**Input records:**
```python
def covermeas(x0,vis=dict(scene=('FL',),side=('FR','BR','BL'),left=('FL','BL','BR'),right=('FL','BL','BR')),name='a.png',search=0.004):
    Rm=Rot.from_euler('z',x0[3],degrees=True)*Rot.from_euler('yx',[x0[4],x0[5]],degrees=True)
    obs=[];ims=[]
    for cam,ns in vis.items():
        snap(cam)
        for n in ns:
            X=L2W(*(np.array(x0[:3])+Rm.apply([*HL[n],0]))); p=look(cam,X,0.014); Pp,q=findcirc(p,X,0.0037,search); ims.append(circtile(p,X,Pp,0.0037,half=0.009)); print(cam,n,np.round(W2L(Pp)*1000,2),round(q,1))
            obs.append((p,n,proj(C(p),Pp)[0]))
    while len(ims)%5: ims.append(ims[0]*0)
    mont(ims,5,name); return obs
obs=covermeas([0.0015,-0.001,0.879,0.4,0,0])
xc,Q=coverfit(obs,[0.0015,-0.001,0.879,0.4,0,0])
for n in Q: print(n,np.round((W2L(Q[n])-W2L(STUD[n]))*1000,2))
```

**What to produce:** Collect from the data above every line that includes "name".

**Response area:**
def covermeas(x0,vis=dict(scene=('FL',),side=('FR','BR','BL'),left=('FL','BL','BR'),right=('FL','BL','BR')),name='a.png',search=0.004):
    mont(ims,5,name); return obs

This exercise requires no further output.